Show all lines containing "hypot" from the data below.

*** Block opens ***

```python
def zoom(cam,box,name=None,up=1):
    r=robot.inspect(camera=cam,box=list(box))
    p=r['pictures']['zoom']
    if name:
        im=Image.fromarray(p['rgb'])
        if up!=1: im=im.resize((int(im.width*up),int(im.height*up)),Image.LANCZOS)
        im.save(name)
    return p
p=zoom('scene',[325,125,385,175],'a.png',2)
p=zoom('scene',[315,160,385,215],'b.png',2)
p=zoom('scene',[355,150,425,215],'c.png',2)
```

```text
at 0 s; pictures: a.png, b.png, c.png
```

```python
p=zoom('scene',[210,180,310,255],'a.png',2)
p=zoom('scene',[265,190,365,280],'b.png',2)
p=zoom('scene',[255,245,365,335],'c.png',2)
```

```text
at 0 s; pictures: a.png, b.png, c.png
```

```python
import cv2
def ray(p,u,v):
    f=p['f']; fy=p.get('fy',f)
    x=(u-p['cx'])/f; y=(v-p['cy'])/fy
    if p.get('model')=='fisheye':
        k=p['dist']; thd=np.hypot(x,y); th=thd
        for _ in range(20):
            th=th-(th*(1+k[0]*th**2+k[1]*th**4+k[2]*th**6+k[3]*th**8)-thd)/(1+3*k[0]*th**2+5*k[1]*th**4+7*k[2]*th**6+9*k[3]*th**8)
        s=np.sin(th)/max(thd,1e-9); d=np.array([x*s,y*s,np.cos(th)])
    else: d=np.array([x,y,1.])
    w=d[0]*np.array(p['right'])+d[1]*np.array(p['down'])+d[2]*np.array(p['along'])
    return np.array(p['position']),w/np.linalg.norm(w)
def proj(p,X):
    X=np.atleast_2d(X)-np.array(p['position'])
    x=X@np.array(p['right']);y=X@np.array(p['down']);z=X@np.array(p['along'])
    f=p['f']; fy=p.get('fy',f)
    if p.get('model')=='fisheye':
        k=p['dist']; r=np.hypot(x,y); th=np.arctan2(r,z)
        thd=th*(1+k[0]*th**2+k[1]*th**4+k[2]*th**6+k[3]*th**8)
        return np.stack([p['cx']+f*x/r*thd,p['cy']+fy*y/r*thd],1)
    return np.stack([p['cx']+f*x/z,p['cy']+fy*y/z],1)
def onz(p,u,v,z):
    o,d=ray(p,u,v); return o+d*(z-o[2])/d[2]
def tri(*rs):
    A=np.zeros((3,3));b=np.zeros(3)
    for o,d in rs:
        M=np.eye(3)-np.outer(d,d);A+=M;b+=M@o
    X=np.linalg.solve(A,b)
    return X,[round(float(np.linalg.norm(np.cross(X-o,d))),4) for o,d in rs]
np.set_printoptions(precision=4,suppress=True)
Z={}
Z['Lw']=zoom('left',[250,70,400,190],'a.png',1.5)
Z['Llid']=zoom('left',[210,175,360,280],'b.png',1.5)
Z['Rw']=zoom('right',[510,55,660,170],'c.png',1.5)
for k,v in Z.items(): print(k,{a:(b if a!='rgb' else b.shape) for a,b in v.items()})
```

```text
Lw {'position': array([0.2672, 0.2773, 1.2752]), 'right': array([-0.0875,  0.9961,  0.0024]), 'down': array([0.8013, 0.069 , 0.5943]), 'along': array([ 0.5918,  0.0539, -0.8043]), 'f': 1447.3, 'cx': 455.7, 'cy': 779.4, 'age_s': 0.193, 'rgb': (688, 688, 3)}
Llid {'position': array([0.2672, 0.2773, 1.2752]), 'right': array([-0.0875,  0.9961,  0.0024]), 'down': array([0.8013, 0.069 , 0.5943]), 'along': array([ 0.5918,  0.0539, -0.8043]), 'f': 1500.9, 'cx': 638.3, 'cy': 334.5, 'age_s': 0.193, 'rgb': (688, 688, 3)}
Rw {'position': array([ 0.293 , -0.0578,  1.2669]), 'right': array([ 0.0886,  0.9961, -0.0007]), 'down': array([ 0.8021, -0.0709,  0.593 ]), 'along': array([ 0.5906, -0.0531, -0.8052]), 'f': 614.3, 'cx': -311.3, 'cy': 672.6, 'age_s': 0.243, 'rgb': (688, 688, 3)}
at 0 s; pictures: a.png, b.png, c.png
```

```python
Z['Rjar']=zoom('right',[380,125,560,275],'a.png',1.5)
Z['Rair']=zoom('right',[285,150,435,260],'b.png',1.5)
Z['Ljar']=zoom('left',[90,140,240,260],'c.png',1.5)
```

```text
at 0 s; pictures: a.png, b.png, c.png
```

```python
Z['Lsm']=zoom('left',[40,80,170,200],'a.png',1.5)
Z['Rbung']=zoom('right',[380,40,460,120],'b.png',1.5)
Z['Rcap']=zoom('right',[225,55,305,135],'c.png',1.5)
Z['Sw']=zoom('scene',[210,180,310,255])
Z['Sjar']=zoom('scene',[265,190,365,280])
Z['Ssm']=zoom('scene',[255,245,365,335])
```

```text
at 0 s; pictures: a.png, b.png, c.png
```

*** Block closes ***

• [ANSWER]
        k=p['dist']; thd=np.hypot(x,y); th=thd
        k=p['dist']; r=np.hypot(x,y); th=np.arctan2(r,z)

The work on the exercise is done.